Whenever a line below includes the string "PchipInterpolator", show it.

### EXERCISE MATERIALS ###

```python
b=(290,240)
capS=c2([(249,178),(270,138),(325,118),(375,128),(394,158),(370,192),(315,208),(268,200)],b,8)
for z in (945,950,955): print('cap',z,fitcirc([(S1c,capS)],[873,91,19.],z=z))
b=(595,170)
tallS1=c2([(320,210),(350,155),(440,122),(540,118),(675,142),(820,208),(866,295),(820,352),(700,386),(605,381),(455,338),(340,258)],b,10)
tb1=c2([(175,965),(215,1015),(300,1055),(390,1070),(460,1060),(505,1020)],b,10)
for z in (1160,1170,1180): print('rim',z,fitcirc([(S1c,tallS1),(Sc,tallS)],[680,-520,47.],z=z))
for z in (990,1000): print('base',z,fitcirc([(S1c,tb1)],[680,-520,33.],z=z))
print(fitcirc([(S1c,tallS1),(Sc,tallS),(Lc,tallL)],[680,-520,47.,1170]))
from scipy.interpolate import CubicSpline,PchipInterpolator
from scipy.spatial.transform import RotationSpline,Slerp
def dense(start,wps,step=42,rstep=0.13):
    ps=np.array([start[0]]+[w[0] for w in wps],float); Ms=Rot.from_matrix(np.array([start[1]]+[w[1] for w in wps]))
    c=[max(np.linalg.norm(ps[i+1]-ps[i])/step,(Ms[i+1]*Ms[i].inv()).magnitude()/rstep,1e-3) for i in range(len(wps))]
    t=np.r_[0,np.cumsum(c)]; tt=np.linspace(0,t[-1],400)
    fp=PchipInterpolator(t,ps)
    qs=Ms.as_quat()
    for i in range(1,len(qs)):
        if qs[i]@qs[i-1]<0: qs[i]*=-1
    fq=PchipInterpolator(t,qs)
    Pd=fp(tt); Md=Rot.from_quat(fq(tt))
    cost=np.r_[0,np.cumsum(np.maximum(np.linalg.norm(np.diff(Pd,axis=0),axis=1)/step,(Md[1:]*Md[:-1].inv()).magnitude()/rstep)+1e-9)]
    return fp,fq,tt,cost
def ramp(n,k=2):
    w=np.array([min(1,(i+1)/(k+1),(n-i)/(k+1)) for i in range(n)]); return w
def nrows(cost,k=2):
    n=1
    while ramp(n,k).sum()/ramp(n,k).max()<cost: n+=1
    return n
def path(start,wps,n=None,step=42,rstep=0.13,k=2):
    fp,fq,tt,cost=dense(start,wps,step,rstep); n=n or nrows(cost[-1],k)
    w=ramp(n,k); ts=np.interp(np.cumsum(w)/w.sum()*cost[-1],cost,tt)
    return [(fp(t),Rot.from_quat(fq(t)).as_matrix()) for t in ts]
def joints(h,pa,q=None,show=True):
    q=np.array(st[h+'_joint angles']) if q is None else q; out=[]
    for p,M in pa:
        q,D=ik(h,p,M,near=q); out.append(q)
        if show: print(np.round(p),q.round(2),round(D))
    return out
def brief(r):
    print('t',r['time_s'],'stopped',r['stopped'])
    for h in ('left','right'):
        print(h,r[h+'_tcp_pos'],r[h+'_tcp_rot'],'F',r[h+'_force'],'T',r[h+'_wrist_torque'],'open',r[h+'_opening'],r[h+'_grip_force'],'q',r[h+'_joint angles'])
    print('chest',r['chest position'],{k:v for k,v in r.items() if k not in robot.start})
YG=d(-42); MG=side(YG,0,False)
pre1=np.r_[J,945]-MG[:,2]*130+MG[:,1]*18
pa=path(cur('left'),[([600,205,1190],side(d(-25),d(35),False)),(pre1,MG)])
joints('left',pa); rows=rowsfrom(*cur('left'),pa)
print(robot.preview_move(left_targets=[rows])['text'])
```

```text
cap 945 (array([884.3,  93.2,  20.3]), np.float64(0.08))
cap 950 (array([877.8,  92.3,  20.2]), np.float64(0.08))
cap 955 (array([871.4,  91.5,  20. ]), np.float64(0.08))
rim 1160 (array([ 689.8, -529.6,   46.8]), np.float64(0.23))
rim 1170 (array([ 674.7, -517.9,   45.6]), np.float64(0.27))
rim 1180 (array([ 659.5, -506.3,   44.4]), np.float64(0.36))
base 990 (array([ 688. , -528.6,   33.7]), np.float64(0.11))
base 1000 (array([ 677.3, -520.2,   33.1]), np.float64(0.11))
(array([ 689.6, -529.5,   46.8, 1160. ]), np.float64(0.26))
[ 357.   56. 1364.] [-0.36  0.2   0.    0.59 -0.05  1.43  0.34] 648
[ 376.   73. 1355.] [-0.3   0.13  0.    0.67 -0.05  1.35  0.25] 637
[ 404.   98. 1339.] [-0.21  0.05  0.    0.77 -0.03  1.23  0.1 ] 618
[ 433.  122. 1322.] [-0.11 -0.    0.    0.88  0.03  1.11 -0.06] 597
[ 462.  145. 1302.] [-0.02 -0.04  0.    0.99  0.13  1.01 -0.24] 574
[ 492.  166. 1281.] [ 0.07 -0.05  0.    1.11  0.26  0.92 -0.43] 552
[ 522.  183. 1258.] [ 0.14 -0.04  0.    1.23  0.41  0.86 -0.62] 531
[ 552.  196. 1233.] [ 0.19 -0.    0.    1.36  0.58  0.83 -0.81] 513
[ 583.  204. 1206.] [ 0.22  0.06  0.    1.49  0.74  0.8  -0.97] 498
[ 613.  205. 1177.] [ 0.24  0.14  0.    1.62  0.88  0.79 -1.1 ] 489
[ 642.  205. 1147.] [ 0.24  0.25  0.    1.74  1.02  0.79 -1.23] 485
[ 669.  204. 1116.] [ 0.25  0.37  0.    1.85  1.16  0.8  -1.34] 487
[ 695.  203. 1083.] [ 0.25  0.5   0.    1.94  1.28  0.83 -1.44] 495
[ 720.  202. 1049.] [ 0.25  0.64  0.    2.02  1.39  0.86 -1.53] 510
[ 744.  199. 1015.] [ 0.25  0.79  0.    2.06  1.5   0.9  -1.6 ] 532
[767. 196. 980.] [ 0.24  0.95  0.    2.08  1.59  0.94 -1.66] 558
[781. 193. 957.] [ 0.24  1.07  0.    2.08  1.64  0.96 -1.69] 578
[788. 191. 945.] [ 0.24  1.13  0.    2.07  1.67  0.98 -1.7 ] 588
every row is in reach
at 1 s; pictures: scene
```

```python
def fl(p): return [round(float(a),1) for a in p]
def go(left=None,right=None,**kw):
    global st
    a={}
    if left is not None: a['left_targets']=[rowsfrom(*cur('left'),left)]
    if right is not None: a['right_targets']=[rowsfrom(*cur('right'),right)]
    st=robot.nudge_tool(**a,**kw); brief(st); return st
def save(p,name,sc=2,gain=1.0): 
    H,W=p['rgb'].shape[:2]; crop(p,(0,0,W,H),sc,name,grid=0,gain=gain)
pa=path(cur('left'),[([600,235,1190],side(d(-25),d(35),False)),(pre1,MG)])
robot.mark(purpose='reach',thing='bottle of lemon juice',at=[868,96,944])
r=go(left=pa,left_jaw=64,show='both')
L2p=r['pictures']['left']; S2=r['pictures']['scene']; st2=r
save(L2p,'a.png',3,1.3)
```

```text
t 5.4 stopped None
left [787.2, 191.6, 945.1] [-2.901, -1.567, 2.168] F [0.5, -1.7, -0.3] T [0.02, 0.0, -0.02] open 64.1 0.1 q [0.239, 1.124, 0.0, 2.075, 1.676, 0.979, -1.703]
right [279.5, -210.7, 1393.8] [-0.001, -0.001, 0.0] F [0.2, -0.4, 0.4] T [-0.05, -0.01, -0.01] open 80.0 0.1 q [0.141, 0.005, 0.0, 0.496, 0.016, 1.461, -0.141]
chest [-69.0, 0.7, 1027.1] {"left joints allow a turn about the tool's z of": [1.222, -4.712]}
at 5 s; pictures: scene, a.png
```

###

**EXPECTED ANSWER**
from scipy.interpolate import CubicSpline,PchipInterpolator
    fp=PchipInterpolator(t,ps)
    fq=PchipInterpolator(t,qs)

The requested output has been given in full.